W relacjach z innymi ludźmi trzeba zachowywać daleko posuniętą ostrożność uważa 73 proc. przepytanych przez CBOS w 2024 roku Polaków. Nieliczne osoby (24 proc.) są przekonane o tym, że większości ludzi można zaufać. Polacy są narodem ludzi nieufnych, ale jednak nie na tyle, żeby nie dać się złowić w sieć oszustom.
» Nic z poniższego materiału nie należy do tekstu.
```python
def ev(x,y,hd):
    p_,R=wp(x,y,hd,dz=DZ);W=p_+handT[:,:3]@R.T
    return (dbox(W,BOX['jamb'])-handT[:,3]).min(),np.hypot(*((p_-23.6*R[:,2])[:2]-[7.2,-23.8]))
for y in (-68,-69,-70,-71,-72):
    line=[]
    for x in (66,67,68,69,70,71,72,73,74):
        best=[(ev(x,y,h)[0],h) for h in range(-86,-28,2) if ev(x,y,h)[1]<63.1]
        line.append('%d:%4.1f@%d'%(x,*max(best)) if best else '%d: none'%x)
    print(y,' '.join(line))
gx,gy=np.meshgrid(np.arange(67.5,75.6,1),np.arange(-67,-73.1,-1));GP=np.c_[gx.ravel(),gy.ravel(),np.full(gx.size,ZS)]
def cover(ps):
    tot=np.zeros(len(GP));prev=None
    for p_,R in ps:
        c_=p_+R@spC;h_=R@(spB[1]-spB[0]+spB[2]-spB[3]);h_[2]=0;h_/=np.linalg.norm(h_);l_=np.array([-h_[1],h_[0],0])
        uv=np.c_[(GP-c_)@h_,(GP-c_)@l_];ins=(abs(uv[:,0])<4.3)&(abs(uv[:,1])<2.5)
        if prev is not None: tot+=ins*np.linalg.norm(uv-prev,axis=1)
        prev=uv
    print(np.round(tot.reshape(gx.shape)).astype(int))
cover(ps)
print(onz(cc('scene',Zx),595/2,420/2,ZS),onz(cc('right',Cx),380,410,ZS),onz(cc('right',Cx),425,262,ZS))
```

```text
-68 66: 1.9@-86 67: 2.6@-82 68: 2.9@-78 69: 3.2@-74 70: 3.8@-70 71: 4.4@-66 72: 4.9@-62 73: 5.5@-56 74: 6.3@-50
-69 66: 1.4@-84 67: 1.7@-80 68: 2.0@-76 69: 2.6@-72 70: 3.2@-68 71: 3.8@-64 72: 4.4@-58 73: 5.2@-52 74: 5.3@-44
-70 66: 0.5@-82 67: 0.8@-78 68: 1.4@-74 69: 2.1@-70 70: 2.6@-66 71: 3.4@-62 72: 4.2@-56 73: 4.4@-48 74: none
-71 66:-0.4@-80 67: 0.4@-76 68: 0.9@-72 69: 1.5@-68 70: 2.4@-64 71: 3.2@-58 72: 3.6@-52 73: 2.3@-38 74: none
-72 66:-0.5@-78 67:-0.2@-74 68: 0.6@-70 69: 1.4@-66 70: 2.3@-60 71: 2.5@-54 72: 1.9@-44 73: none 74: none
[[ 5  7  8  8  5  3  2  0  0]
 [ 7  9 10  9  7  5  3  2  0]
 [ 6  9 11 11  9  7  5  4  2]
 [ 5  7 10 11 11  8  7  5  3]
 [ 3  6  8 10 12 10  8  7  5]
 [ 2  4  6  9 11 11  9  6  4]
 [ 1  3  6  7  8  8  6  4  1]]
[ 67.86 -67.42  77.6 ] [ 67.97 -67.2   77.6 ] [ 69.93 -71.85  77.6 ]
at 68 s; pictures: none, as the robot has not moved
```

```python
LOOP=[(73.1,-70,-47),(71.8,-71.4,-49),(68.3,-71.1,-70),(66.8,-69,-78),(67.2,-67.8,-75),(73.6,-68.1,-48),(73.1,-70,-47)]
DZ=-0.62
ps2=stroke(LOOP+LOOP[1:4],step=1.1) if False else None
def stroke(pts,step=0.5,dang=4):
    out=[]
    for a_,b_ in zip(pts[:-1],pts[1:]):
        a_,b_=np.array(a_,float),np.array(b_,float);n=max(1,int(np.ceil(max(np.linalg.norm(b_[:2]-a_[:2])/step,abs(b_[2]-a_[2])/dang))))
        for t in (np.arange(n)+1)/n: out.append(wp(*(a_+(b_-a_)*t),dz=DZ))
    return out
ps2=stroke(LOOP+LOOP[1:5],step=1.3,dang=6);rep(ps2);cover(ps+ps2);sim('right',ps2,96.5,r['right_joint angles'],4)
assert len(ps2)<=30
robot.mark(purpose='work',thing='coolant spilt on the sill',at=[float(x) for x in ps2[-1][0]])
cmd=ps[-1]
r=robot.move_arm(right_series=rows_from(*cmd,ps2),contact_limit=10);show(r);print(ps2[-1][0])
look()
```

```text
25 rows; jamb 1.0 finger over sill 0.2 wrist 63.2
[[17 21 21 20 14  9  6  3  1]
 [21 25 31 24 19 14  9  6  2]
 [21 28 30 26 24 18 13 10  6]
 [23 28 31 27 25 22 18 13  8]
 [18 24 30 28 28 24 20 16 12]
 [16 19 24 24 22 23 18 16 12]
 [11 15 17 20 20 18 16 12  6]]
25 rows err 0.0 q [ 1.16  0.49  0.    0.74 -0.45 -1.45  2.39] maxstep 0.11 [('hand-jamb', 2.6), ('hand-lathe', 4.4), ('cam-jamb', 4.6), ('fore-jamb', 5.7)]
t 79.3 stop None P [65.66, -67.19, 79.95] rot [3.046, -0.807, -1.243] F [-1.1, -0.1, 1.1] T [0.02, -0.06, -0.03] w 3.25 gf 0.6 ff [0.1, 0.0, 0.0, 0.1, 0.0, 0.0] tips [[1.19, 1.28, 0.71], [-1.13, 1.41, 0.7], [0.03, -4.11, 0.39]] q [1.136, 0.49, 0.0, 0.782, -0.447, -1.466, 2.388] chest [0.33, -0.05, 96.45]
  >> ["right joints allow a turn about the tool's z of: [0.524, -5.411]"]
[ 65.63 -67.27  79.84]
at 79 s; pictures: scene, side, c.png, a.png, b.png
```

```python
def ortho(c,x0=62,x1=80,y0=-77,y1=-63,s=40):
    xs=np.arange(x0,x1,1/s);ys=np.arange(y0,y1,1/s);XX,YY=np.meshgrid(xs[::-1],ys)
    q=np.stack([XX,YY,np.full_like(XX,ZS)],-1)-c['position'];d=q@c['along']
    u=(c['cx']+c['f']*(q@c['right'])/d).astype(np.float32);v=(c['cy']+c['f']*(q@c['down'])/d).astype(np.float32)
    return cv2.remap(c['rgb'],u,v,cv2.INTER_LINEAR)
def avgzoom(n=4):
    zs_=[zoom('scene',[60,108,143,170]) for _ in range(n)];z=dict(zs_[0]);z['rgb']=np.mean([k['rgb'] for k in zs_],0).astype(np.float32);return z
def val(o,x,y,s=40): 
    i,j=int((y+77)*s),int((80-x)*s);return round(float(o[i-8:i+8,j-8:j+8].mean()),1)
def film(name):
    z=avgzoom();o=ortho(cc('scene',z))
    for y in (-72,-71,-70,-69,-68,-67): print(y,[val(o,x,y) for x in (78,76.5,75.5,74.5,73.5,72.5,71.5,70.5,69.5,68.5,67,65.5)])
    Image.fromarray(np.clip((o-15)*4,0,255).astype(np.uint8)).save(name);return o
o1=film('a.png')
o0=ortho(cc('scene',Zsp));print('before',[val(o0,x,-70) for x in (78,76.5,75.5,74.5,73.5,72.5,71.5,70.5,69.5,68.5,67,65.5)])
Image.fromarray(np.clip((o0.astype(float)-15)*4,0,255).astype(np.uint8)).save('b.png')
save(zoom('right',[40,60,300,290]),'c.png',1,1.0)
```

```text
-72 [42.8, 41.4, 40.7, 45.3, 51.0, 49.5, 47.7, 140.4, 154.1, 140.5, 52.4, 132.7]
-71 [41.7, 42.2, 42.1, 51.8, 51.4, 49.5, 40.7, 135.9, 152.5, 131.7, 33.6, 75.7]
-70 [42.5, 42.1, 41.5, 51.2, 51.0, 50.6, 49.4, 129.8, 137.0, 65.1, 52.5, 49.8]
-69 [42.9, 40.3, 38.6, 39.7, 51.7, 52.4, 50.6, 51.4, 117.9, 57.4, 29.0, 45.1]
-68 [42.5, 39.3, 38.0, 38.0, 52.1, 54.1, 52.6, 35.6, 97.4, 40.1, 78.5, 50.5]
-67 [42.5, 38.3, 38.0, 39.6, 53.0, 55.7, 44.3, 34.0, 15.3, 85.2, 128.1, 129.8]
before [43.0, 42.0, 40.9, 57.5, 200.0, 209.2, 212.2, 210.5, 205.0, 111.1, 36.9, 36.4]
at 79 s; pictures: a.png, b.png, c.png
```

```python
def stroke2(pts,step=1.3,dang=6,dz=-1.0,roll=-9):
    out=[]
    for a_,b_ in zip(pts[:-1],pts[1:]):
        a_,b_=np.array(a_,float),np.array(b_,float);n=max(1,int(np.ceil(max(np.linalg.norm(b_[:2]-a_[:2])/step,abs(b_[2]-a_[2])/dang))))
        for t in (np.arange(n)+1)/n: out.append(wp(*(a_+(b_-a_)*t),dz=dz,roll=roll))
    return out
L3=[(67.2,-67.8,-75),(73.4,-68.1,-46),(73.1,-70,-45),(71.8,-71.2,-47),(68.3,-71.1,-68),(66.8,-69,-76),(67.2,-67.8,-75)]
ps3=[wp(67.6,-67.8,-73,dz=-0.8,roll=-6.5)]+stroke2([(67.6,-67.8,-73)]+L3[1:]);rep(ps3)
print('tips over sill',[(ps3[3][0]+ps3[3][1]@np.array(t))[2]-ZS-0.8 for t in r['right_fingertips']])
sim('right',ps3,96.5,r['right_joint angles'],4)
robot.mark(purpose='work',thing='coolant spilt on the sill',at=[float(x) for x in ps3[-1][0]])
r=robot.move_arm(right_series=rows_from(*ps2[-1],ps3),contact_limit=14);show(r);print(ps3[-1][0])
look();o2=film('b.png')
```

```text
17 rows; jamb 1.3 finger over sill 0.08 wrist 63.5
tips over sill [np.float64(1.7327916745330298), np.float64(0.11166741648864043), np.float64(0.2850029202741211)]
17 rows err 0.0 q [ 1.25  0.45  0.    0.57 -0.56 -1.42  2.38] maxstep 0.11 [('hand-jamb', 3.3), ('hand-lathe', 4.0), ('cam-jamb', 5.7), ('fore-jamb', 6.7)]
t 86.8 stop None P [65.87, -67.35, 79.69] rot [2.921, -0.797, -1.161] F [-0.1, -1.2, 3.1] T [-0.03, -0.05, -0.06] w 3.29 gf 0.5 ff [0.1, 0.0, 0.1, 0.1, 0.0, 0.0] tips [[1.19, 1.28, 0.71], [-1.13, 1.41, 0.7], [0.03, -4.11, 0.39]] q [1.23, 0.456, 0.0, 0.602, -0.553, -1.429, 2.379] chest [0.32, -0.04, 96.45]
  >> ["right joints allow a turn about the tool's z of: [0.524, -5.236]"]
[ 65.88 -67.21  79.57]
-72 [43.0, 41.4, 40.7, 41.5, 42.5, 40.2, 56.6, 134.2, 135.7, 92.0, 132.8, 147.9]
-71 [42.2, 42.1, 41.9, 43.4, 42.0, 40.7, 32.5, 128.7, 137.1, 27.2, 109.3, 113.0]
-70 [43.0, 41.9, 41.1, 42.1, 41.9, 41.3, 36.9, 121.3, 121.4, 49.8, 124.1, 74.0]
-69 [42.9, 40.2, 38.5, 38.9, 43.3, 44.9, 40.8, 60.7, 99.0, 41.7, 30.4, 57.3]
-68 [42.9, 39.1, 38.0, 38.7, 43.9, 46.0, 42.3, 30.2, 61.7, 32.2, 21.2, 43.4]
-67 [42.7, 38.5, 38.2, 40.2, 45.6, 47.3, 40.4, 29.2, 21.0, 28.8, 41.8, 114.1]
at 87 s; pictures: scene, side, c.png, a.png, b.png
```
Łowienie naiwnych dochodowym i nietrudnym zajęciem
Czasownik "łowić" jest tu nieprzypadkowy. Phishing to technika oszustwa polegająca na wykorzystaniu fałszywych danych, których zadaniem jest wyłudzenie od ofiar haseł, loginów, numerów kart kredytowych, czy wrażliwych danych. „Milioner z Afryki” czy „Żołnierz z USA” to już było. Teraz złodzieje podszywają się często pod bliskie osoby, znajomych, znane instytucje finansowe czy serwisy internetowe. Często proszą o pilną interwencję, szybkie podjęcie działań, dopłatę niewielkiej kwoty do już opłaconej usługi.
Przykładem niech będzie promocja głośników Marshall na platformie Facebook, gdzie serwis X-kom.pl sprzedawał je po 9 zł. Tylko, że x-kom nie prowadził takiej akcji, a rzekoma oferta miała tak naprawdę za zadanie wyłudzenie danych kart płatniczych w celu ustawienia miesięcznej subskrypcji wynoszącej około 284 zł. Kluczem do rozpracowania złodziei była duża litera X. Sklep z elektroniką ma w nazwie małą literę.
Szefowie i prezesi jeszcze bardziej naiwni niż ich pracownicy
Whaling to atak na pracowników korporacji (kierownictwo wyższego szczebla, członków zarządu, szefów i prezesów firm). Węgierskie Pepco straciło w ten sposób ponad 15 milionów euro. Udało się, bo jak twierdzi CBOS, wśród najbardziej ufnych grup społeczno-zawodowych są przedstawiciele kadry kierowniczej i specjaliści z wyższym wykształceniem, średni personel i technicy oraz uczniowie i studenci. Ich jest najłatwiej złowić w sieci.
Najbardziej ufni i otwarci w stosunku do innych w badaniu CBOS okazały się osoby z wyższym wykształceniem, mieszkańcy największych miast, deklarujący wysokie i najwyższe dochody per capita (3000 zł i więcej) oraz dobrze oceniający własną sytuację materialną.